Não esqueçamos. Imensa foi a reação das elites cafeeiras contra a abolição da escravatura. Quando selada, os afrodescendentes foram atirados à própria
sorte, sem direitos de cidadania, sem indenização, sem-terra, sem bens. Nessa condição, foram obrigados a servir aos mesmos senhores a troco do mísero pão, enquanto eram condenados à miséria nas favelas e os tugúrios da periferia. A quartelada da República é um arranjo de cima para adequá-la aos novos ditames mercantis e políticos da Europa. A sua classe dominante vai lutar durante todo o século XX para manter o povo brasileiro na sujeição, na desgraça e no analfabetismo.
Entretanto, houve um tempo em que este país acreditou em si. De meados da década de 1950 para o início da década de 1960, eclodiram iniciativas que ousaram uma arquitetura nova, um cinema novo, uma bossa nova, um teatro novo, uma literatura de grande vitalidade. Encontro de povos e culturas, herdeiro de mundos, o Brasil foi visto, naquele tempo, como uma civilização nova. A euforia pouco durou. Não precisamos dizer o que representou o golpe de 1964, com a prisão e o exílio da melhor inteligência brasileira, sob o signo da tortura e das trevas e o jugo dos interesses norte-americanos, durante mais de 20 anos.

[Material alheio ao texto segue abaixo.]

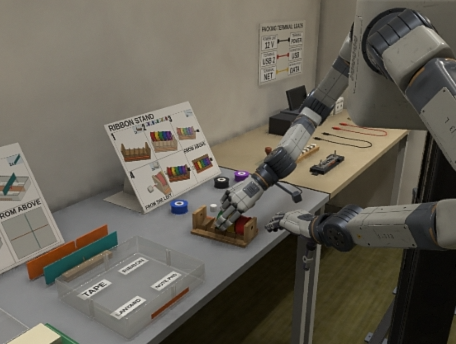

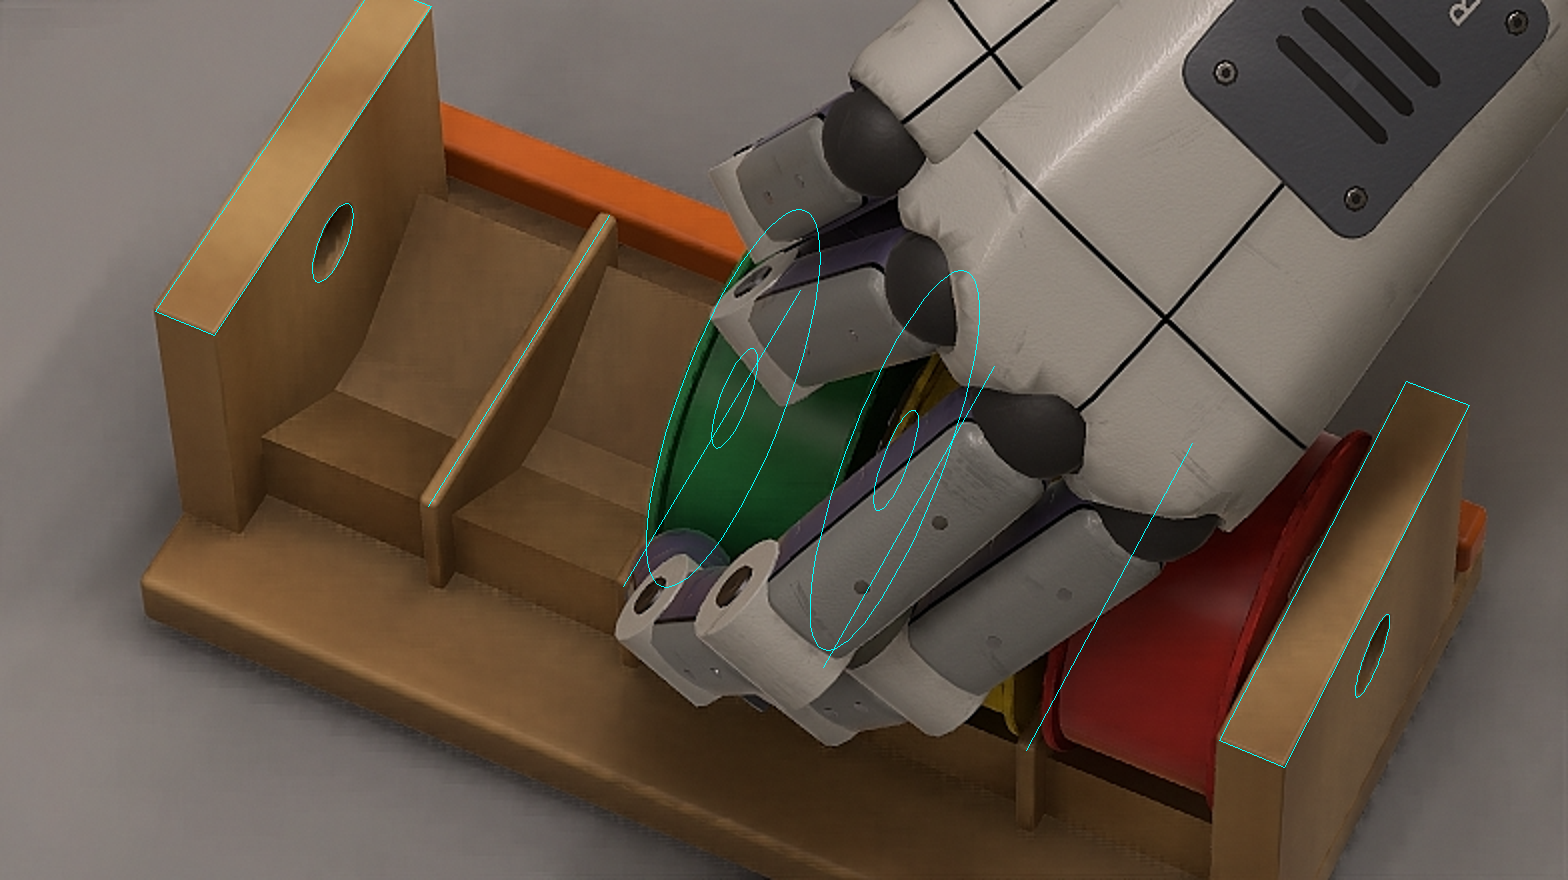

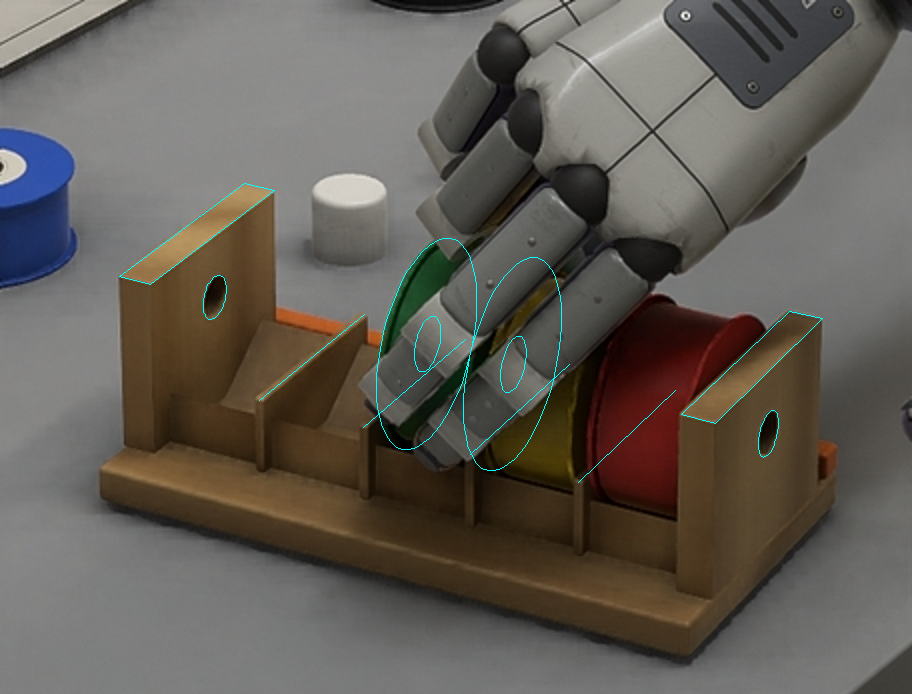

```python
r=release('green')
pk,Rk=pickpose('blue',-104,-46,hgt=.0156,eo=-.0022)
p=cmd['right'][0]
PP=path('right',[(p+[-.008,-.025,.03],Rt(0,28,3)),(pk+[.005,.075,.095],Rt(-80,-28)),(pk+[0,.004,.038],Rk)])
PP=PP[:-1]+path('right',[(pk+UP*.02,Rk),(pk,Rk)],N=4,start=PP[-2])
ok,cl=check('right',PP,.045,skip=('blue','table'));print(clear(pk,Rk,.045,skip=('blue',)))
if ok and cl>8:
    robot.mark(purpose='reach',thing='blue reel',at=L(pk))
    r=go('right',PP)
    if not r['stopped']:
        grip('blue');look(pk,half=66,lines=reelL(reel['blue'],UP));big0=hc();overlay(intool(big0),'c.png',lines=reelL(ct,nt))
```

Após breve e conturbado período de democracia, com algumas conquistas sociais, temos agora um governo sem legitimidade, com a frágil permanência negociada a peso de ouro (sustentado pelo Grande Mercado), que trata de acabar com o que resta do Brasil. Vivemos o tempo do regresso da sífilis, da peste bubônica, da tuberculose, da febre amarela, da dengue-zika-chikungunya e de todas as misérias epidêmicas e sociais.
Milhões voltaram ao patamar de miséria absoluta e o trabalho precarizado e escravo aumenta, notadamente entre mulheres, favelados e crianças. Vivemos um agora ainda mais pobre e agonizante país que volta a ser uma imensa senzala e uma colônia agrícola dos grandes impérios. A violência, urbana e rural, transforma o país em um aberto campo de batalha, com mais vítimas anuais do que as piores guerras contemporâneas. Os negros, as mulheres e os jovens são as suas maiores vítimas. Aumentam as indústrias do medo, da segurança e dos presídios. Crescem os fascismos e crimes de todo tipo – tudo já adquirindo ares de “normalidade”.
Os países nascem e morrem, são inventados e desinventados. Tem época em que uma nação é estripada, material e simbolicamente, e os seus pedaços são distribuídos aos abutres. É possível que as partes do corpo despedaçados ainda tremam e pulsem a vida e, quem sabe, voltem a se reunir novamente em um só corpo (feito o corpo de Osíris) e possa a nação renascer.
Sim, uma nação pode ressurgir das trevas, mas estará para sempre marcada pela violência e pela miséria de sua história recuada e recente.